01 The reliable assessment of the impact of different lake stressors requires the use of different Biological Quality Elements

Key message

Different Biological Quality Elements (BQEs) are being used to assess the ecological status of lakes in Europe: fish, benthic invertebrates, macrophytes/phytobenthos and phytoplankton. The different responses of these BQEs to different stressors require the use of several BQEs in order to assess the multiple impacts by multiple stressors (Table 1). In brief:

  • Phytoplankton and macrophytes show strong responses to eutrophication pressure.
  • Littoral benthic invertebrates clearly respond to morphological shoreline degradation, and macrophytes to water level fluctuations.
  • Fish assemblages show less clear signals to individual pressures, but may be good indicators of climate warming.
Table 1: Overview of general stressor-response relationships of lake BQEs (indicated as correlations according to Pearson's R2 or Spearman's rho).  Table 1

Evidence

Phytoplankton is highly sensitive to eutrophication pressure, based on the statistical analyses using all regional data sets (Table 2). The best common metric, with high sensitivity, is the Phytoplankton Trophic Index, which includes both taxonomic composition data as well as chlorophyll a. These two metrics have been combined into a common metric for the intercalibration of phytoplankton methods with successful results in both the Northern GIG and the Central-Baltic GIG. Cyanobacterial blooms are common in all eutrophied lakes across Europe. The risk that the WHO health alert threshold for cyanobacteria biovolume (1-2 mg/l) would be exceeded is 10% at a total-P concentration of 20 µg L-1 and 30% at 40 µg L-1.

The best metric for macrophytes indicating eutrophication pressure is the intercalibration common metric for taxonomic composition (ICM; Table 2), which has also been used for intercalibrating macrophyte methods in the same GIGs.

Other metrics for phytoplankton and macrophytes responding to eutrophication have also been tested within WISER, such as cyanobacteria abundance and macrophyte growing depth. These metrics also show highly significant relationships with nutrient pressures and may be easier to communicate to the public and water managers. A shift from macrophytes to cyanobacteria highlights an important functional shift that can greatly affect the use of freshwaters for recreation, swimming or as a reservoir for potable water.

Macrophytes also responded clearly to hydromorphological pressure, in terms of water level fluctuations in regulated lakes in the Northern countries. The macrophytes water level fluctuation index (Wlc) has a clear threshold response concerning the indicator taxa e.g. Isoetes corresponding to ca. 3.5 m water level fluctuations.
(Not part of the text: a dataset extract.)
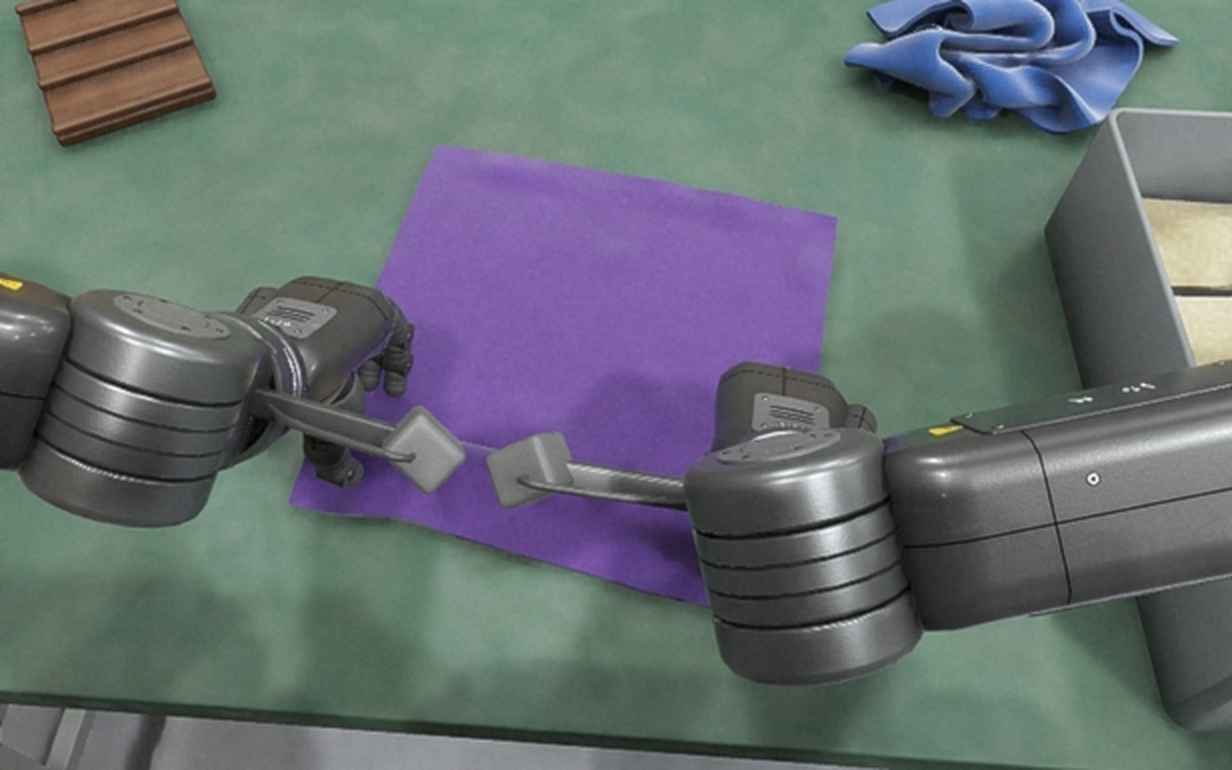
Thus, this metric is a very promising tool to define ecological potential in heavily modified water bodies.

Littoral macroinvertebrates respond clearly to modification and degradation of shoreline habitats in lakes. Two new multimetric indexes have been developed within WISER, including several single metrics, such as the number of taxa of mayflies, stoneflies, caddisflies, water beetles, mussels, dragon-flies, relative abundance of the functional groups like gatherers or collectors, or classes of chironomids, and Margalef diversity. Number of Macroinvertebrate species and fraction of individuals feeding on particulate organic matter were lower at both intermediately and strongly modified lake margins than at unmodified margins in 64% of 44 lakes. Another multimetric index based on littoral macroinvertebrates also responds to a combination of pressures from eutrophication and morphological modifications (Table 2).
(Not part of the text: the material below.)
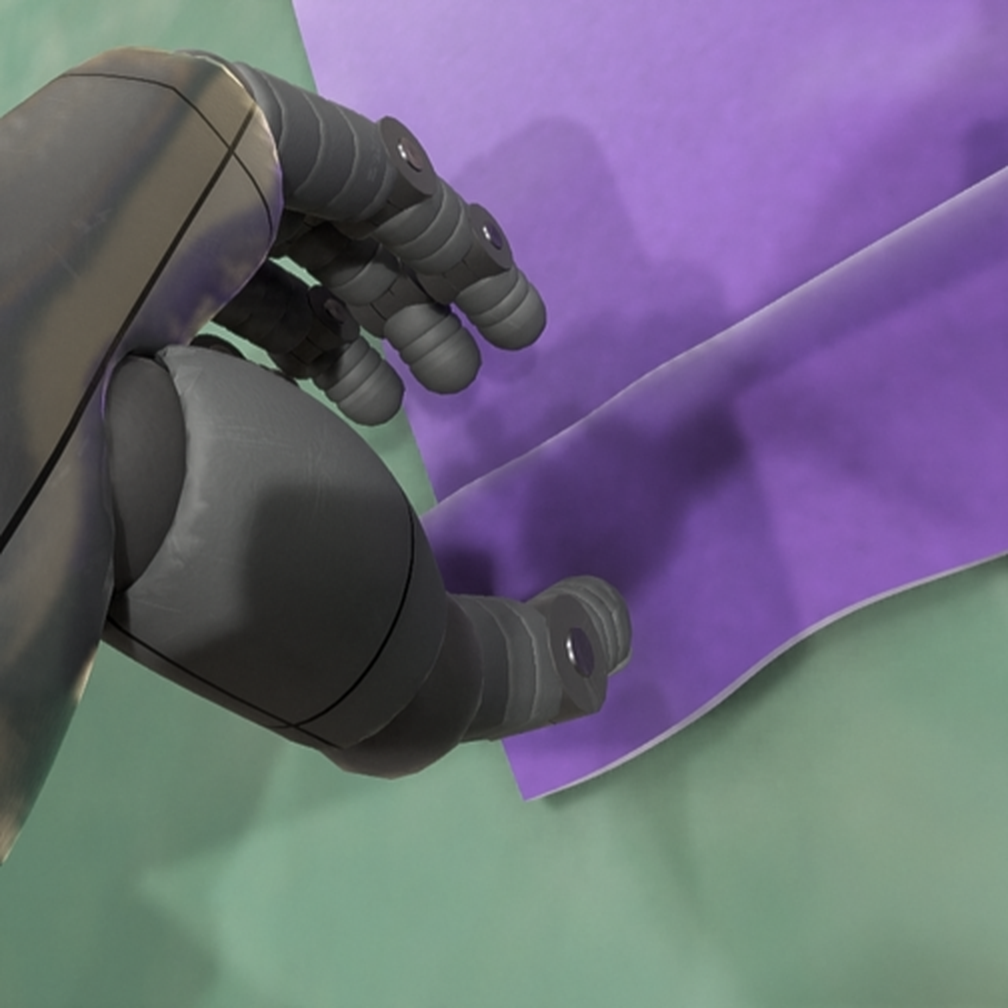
For fish, the best metrics to assess eutrophication impacts are biomass per unit effort (BPUE) (r² = 0.19), catch per unit effort (CPUE) (r² = 0.18) and relative number of omnivorous individuals (OMNI) (r² = 0.18), but none of these have been used for the final stage of intercalibration of national methods. Fish has however been shown to respond to climate warming with cold-water species like arctic char being pushed further north and towards higher altitudes, while warm-water species like many cyprinids increase in dominance and widen their biogeographical range. Warm lakes were dominated by small-sized individuals, whereas in cold lakes the relative proportion of large-sized fish increased. The dominance of small fish in warm lakes was primarily the consequence of an increase in juvenile fish.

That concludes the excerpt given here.